Mazatlán

Urgen apoyos para reparar lanchas y vigilar las lagunas

Mientras llega la próxima temporada de capturas, esperan que el gobierno libere recursos para rehabilitar embarcaciones y redes

Por  Orlando Samaniego

Foto:DEBATE/ Victor Hugo Olivas

Foto:DEBATE/ Victor Hugo Olivas

Mazatlán.-La actividad pesquera está frenada como consecuencia de la veda del camarón, pero los pescadores de  la zona de El Walamo siempre están ocupados. 

Solo 20 de los 114 miembros de la cooperativa Nueva Sinaloense pudieron obtener el beneficio de un sueldo mínimo de 88.36 pesos por ocho horas diarias, dentro del programa de Empleo Temporal.

Señalan que el dinero es insuficiente, además de que solo se autorizó para 22 días. 

Foto:DEBATE/ Victor Hugo Olivas 

Algunos pescadores se dedican a reforzar troncos en la base de la laguna, de donde amarran sus lanchas para cuando llegue la temporada de pesca.

Otros limpian la laguna de estacas o bancos de lodo que dificultan su paso al golpear las embarcaciones o los motores.

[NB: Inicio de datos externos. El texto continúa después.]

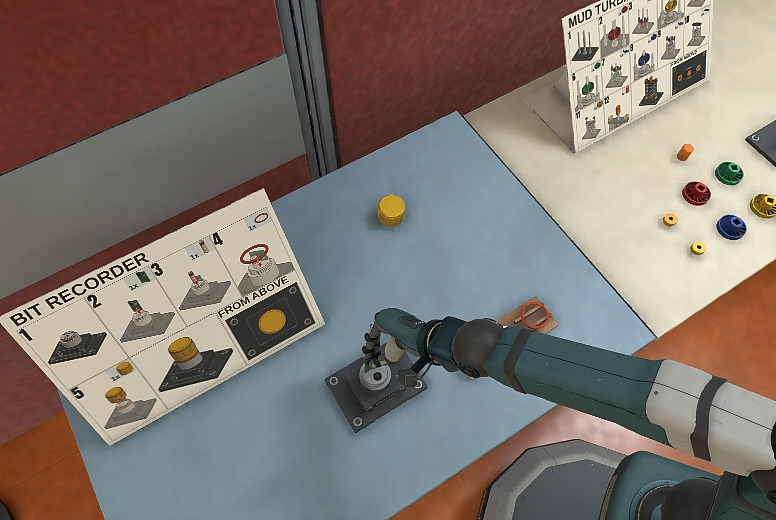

También retiran basura. 

Requieren apoyos

José Luis Rodríguez, dirigente de la cooperativa Nueva Sinaloense, de El Walamo, indica que ellos tienen 42 embarcaciones registradas. 

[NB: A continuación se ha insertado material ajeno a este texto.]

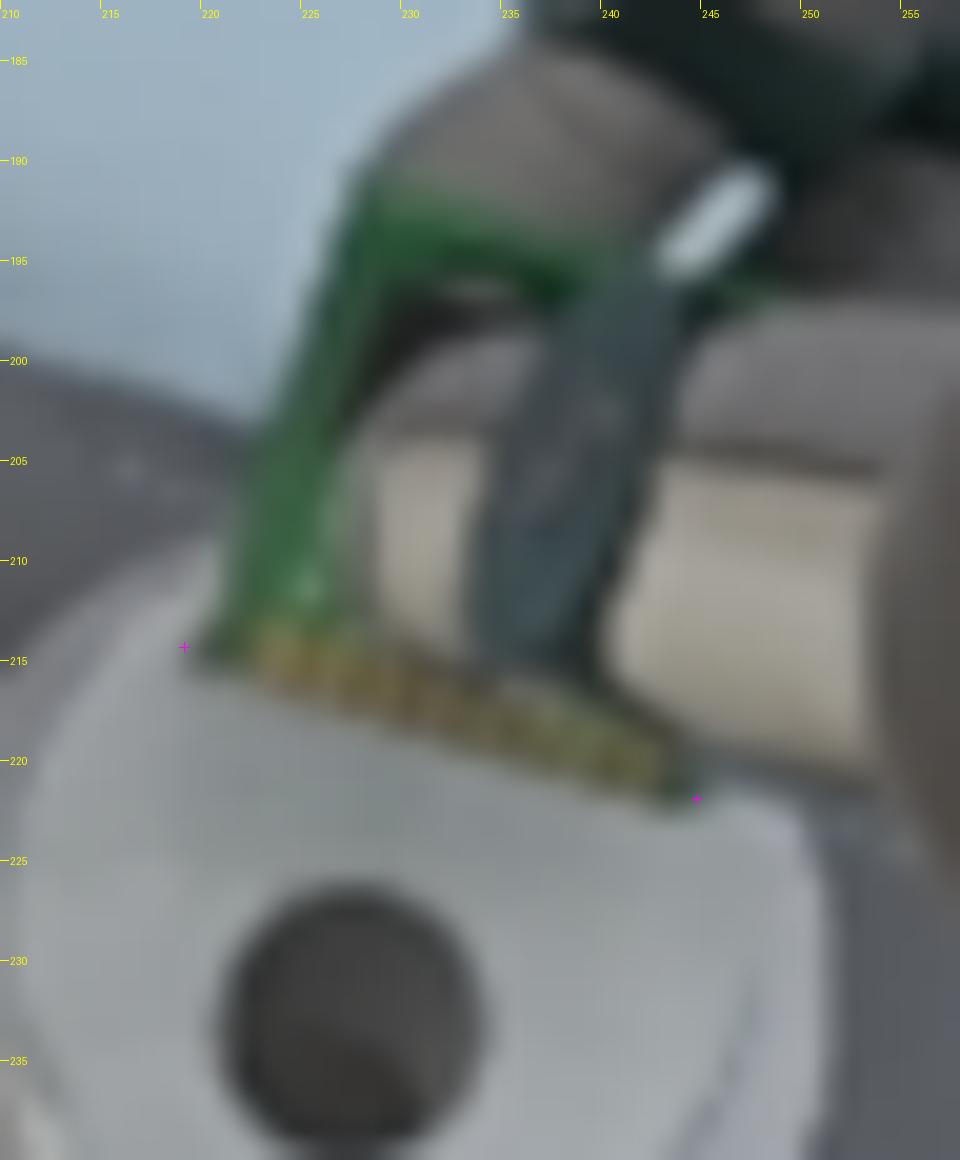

La mayoría de estas tiene un tiempo de vida mayor a los 15 años, por lo que les urgen reparaciones, pero no tienen los recursos para realizarlas.

Con el dinero que les dejó la temporada de pesca anterior tratan de subsistir, por lo que no pueden dedicarlo a la compra de fibras, resinas o secantes que se requieren para arreglar sus lanchas.

Foto:DEBATE/ Victor Hugo Olivas 

Para rehabilitarlas necesitan un promedio de 2 mil pesos de material por cada lancha.  Esperan que el gobierno les brinde este apoyo para repararlas ellos mismos.

Buscan sobrevivir

Solamente un puñado de los 114 miembros de la cooperativa Nueva Sinaloense permanece en la zona de pesca durante la temporada de veda. 

En este periodo se dedican a actividades distintas, en especial a cultivos, como las hortalizas o el  corte de mango. 

Foto:DEBATE/ Victor Hugo Olivas

Pero también el trabajo en el campo está en sus últimas semanas. De mediados de junio hasta septiembre –cuando se suele levantar la veda– los pescadores y sus familias viven lo más difícil.

Pero el fin del trabajo en el campo desata un problema mayor: el furtivismo.

Exigen vigilancia

Ayer, mientras reporteros de EL DEBATE acompañaron a cooperativistas a un recorrido por la zona de El Ostial, los pescadores identificaron huellas de personas, así como rastros del uso de artes de pesca en la zona; igualmente una lámpara de mano, la cual sí funcionaba.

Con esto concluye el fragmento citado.